The law requires doctors to perform ultrasounds to check for a heartbeat in the fetus, which can typically be detected about six weeks after conception. If cardiac activity is detected, the abortion can only be performed if the pregnancy was caused by rape or incest, or the mother’s life is in danger.
Planned Parenthood attorneys sued immediately, and the entire law has been blocked from taking effect during the lawsuit.
The states filing in support of South Carolina all “have in place laws similar to the South Carolina laws the district court enjoined,” Marshall wrote.
In halting the whole law, Lewis presumed that the sole purpose of other provisions in the law — like requiring an ultrasound to be performed before an abortion — “was to ban abortions of unborn children with heartbeats,” Marshall wrote.
That, he continued, “would be news not only to the South Carolina General Assembly, but to many other state legislatures that have enacted similar ultrasound requirements without South Carolina’s additional regulation.”
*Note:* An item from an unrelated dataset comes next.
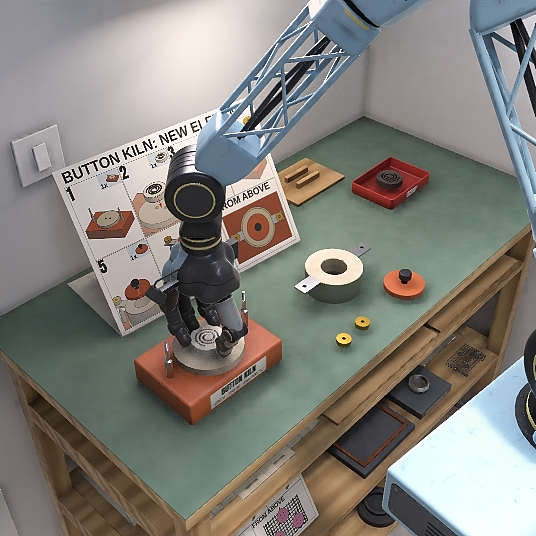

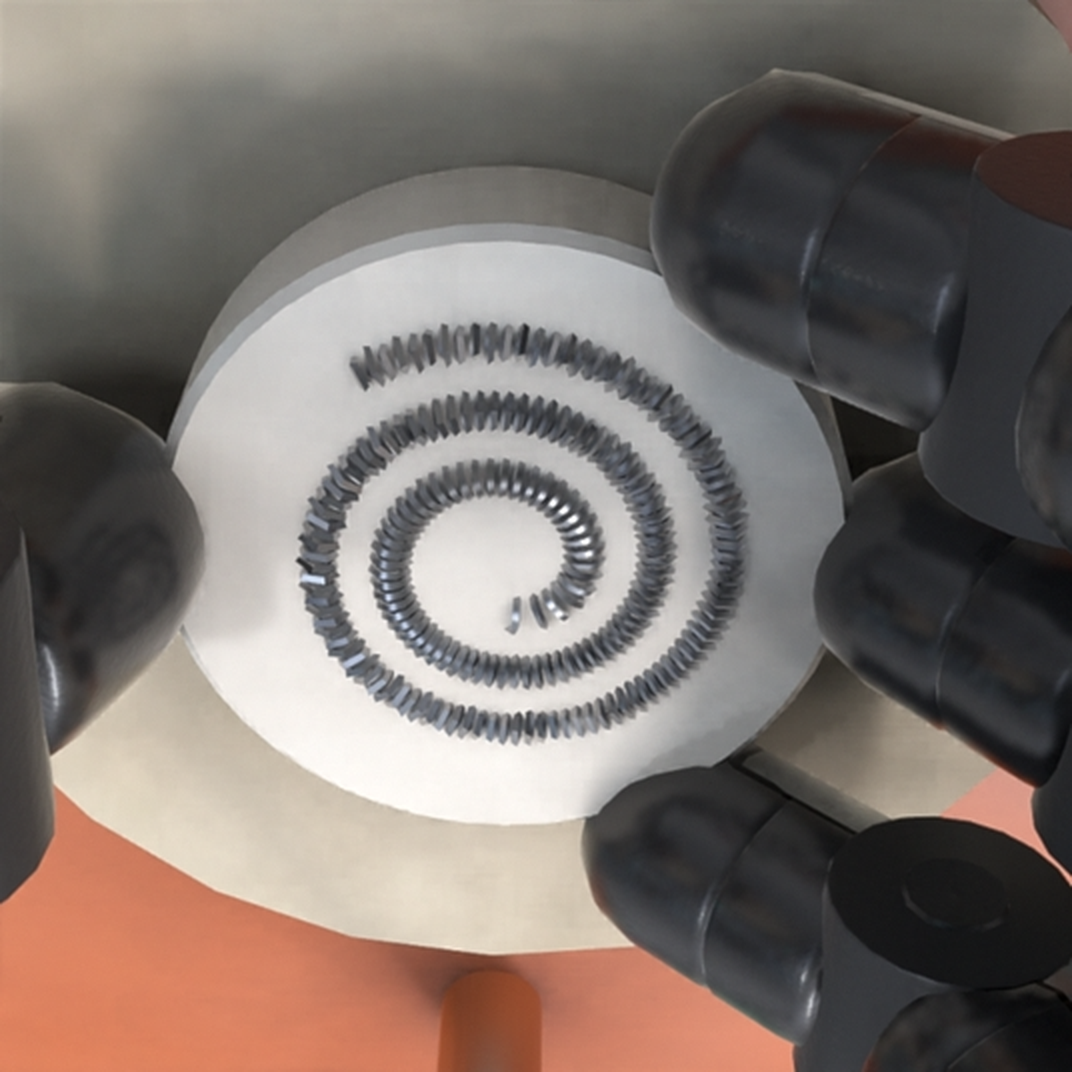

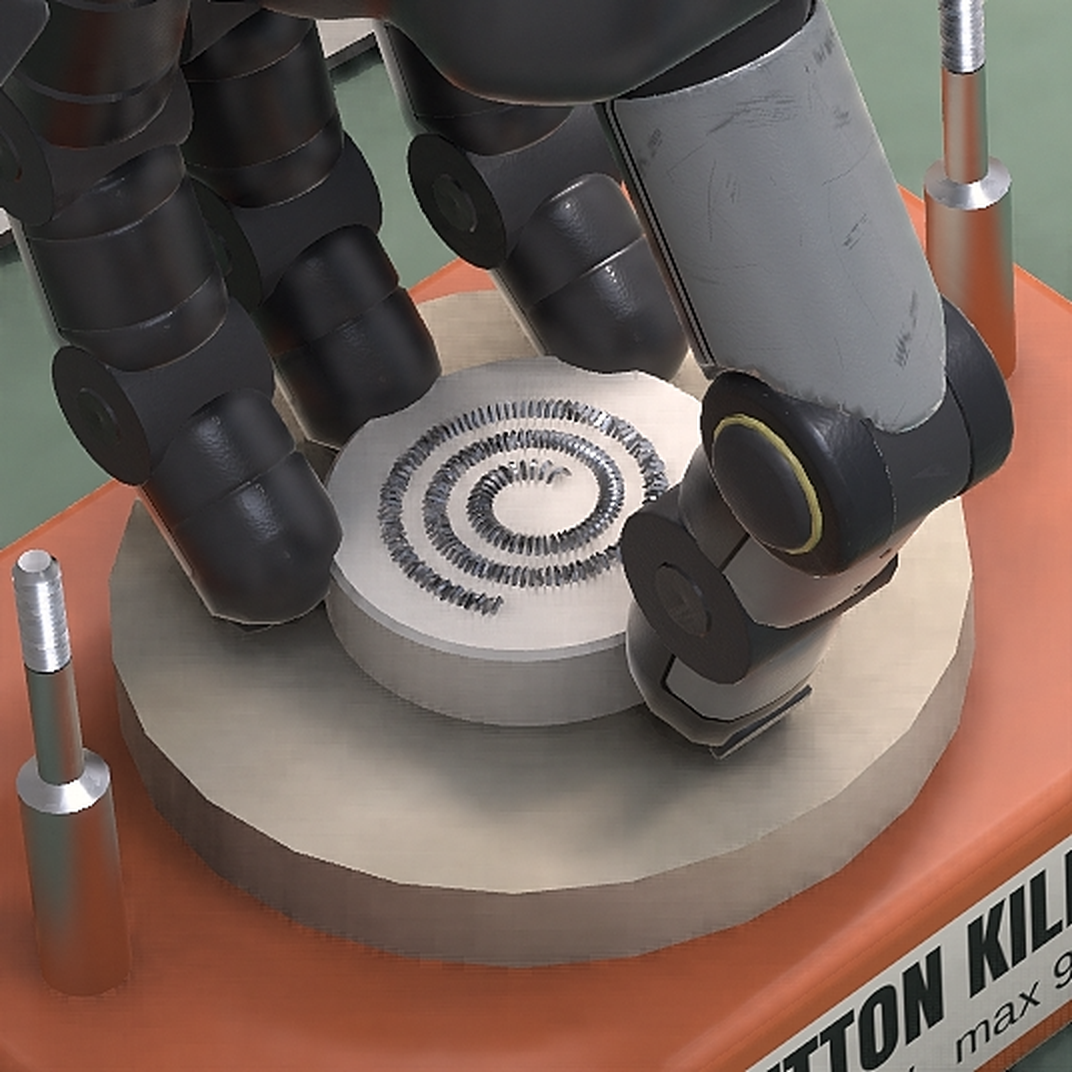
In addition to Indiana, the states that signed onto the amicus brief are: Alabama, Alaska, Arkansas, Georgia, Idaho, Kansas, Kentucky, Louisiana, Mississippi, Missouri, Montana, Nebraska, North Dakota, Ohio, Oklahoma, Tennessee, Texas, Utah and West Virginia. All but three have Republican governors, including Indiana GOP Gov. Eric Holcomb.
Several other groups have submitted filings in support of South Carolina, including the Southern Baptist Convention and an anti-abortion group of obstetricians and gynecologists.
Attorneys for Planned Parenthood have not responded in court.
Actions by an even higher court could also dictate outcomes in this case. On Tuesday, Lewis ruled she would stay further motions following the U.S. Supreme Court’s decision to take a case from Mississippi — which wants to enforce an abortion ban after 15 weeks of pregnancy. The court will likely hear that case in the fall, with a decision likely in 2022.
About a dozen other states have passed similar or more restrictive abortion bans, which could take effect if the U.S. Supreme Court were to overturn Roe v. Wade, the landmark 1973 court decision supporting abortion rights. Federal law supersedes state law.
More than 90% of abortions take place in the first 13 weeks of a woman’s pregnancy, according to the federal Centers for Disease Control and Prevention.
Opponents have argued many women do not know they are pregnant at six weeks, especially if they are not trying to conceive. And, they argue, with such an early deadline, the law gives women little time to consider whether to have an abortion.